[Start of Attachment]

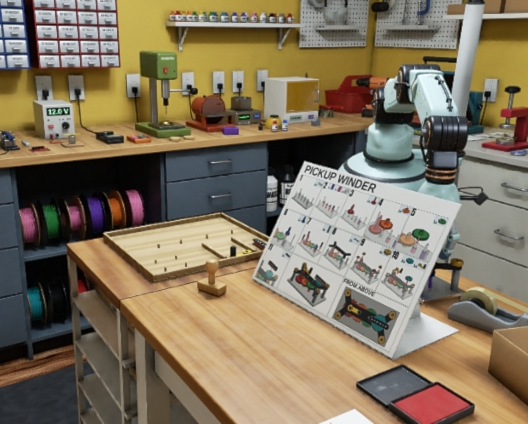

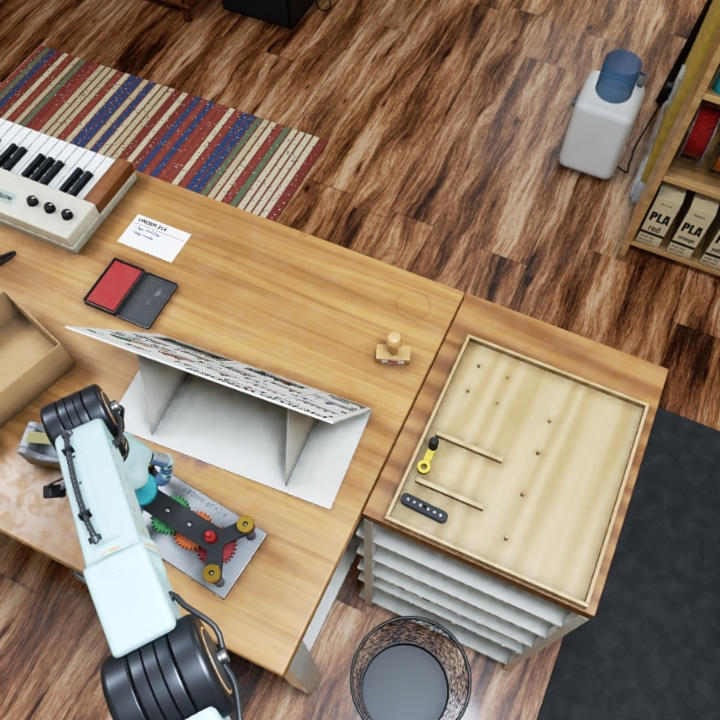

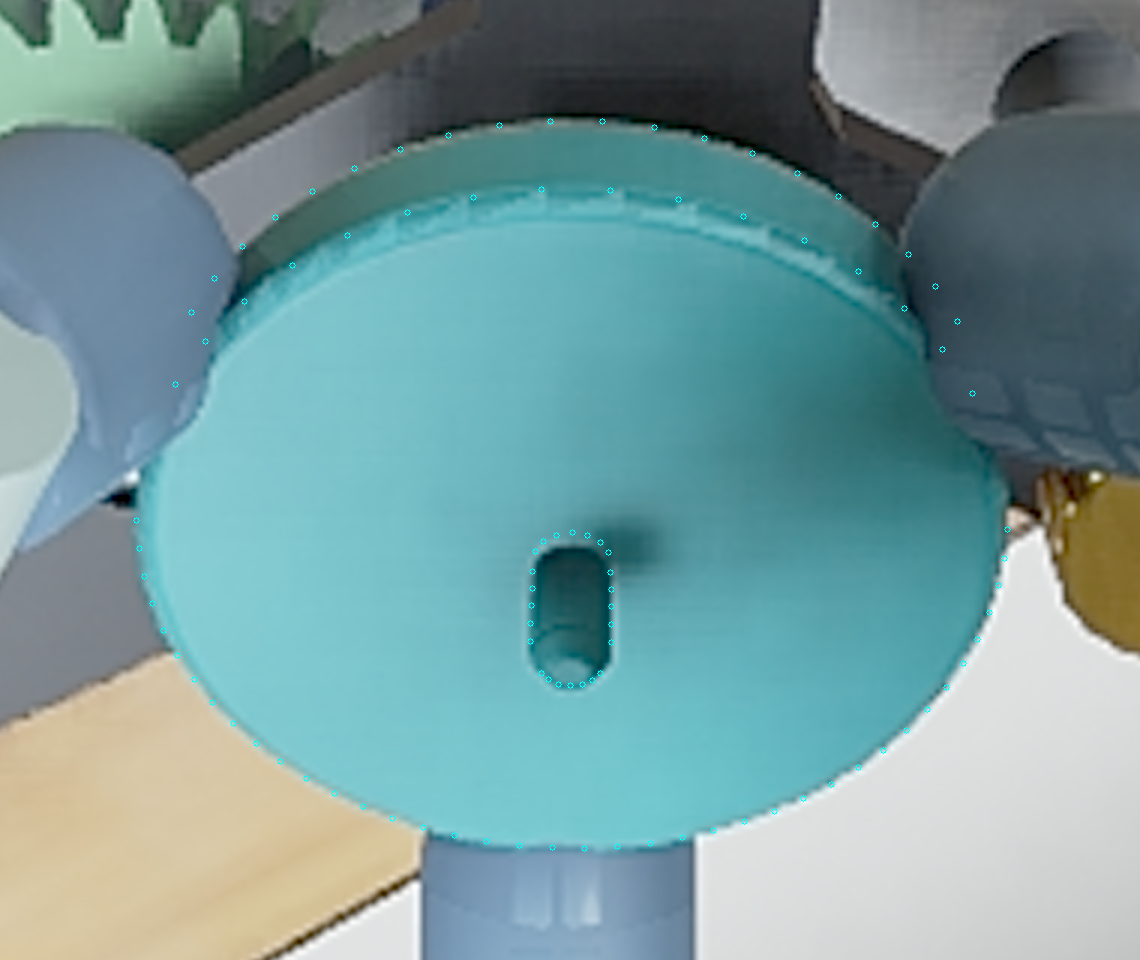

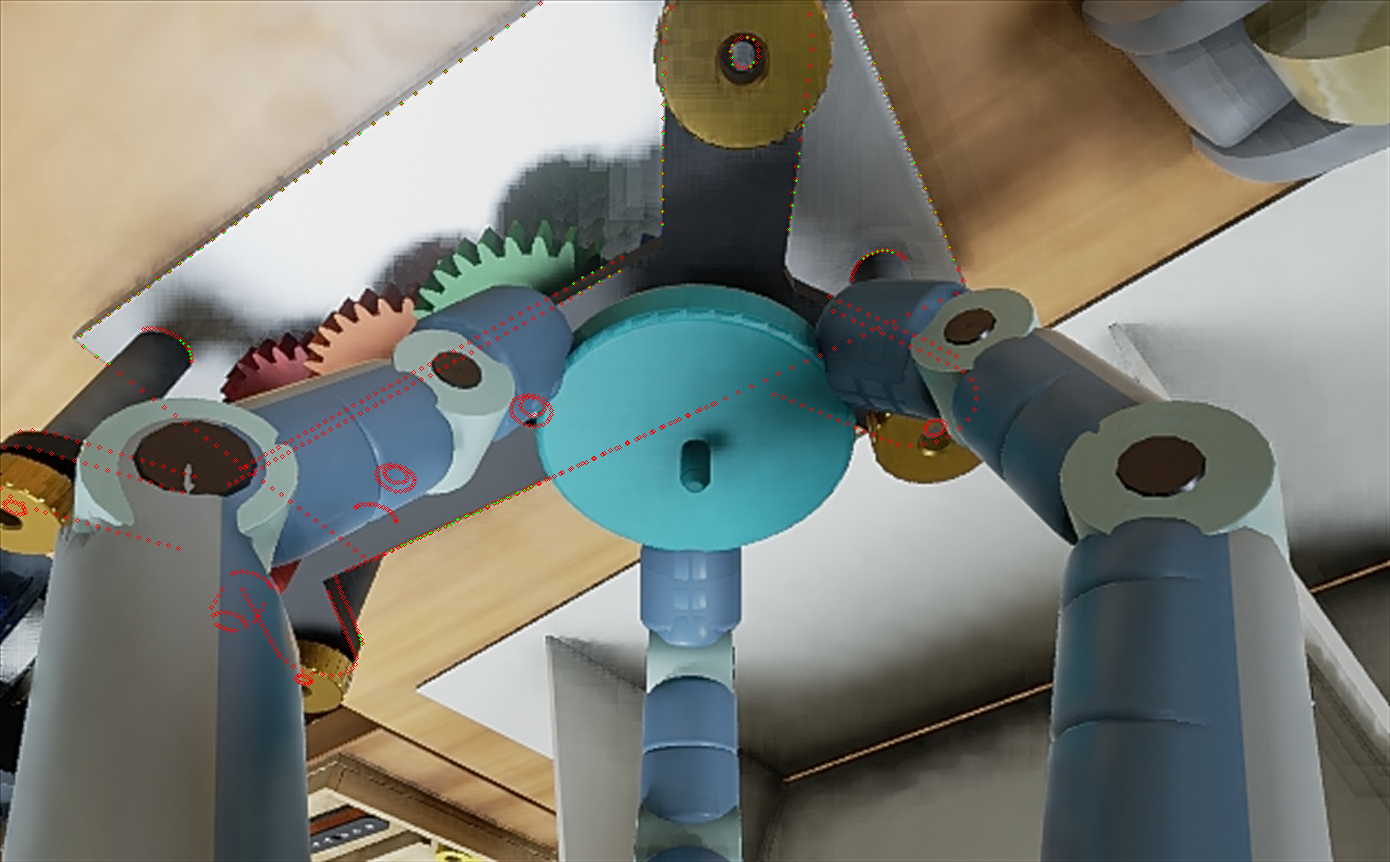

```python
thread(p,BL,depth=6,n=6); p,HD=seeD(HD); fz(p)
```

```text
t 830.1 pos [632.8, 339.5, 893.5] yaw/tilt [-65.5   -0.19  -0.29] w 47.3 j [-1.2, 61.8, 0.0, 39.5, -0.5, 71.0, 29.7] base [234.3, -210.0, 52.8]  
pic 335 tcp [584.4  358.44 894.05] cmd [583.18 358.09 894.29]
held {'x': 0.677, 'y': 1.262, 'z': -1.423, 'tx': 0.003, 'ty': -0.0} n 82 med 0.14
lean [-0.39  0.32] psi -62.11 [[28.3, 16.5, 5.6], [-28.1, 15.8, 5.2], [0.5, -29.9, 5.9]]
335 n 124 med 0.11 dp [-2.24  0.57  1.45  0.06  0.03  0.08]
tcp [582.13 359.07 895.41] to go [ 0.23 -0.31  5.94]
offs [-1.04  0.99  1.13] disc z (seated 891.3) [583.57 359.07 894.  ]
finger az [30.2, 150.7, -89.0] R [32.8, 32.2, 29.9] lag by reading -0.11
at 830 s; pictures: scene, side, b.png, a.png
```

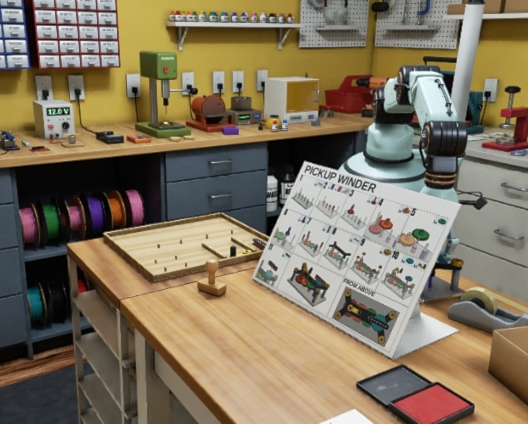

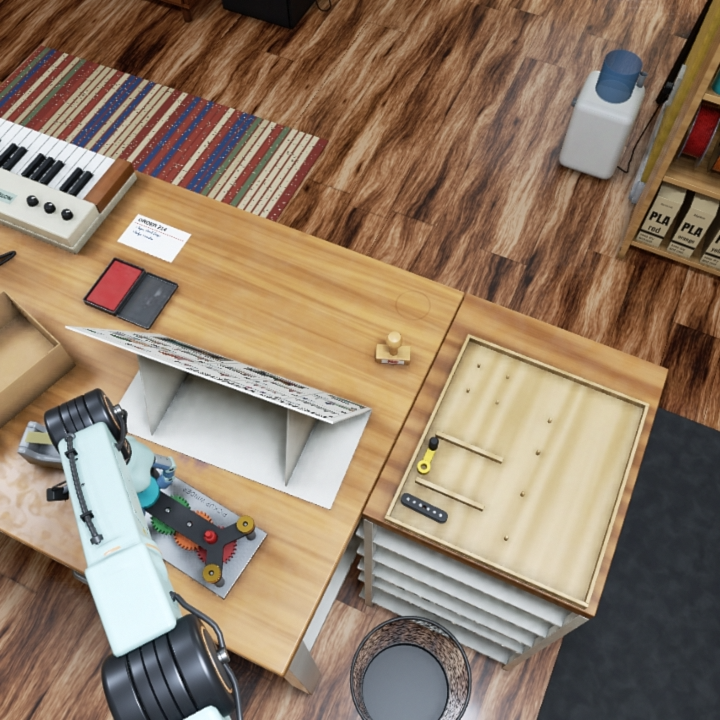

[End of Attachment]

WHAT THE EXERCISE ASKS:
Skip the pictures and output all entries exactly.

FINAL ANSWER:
```python
thread(p,BL,depth=6,n=6); p,HD=seeD(HD); fz(p)
```

```text
t 830.1 pos [632.8, 339.5, 893.5] yaw/tilt [-65.5   -0.19  -0.29] w 47.3 j [-1.2, 61.8, 0.0, 39.5, -0.5, 71.0, 29.7] base [234.3, -210.0, 52.8]  
pic 335 tcp [584.4  358.44 894.05] cmd [583.18 358.09 894.29]
held {'x': 0.677, 'y': 1.262, 'z': -1.423, 'tx': 0.003, 'ty': -0.0} n 82 med 0.14
lean [-0.39  0.32] psi -62.11 [[28.3, 16.5, 5.6], [-28.1, 15.8, 5.2], [0.5, -29.9, 5.9]]
335 n 124 med 0.11 dp [-2.24  0.57  1.45  0.06  0.03  0.08]
tcp [582.13 359.07 895.41] to go [ 0.23 -0.31  5.94]
offs [-1.04  0.99  1.13] disc z (seated 891.3) [583.57 359.07 894.  ]
finger az [30.2, 150.7, -89.0] R [32.8, 32.2, 29.9] lag by reading -0.11
at 830 s; pictures: scene, side, b.png, a.png
```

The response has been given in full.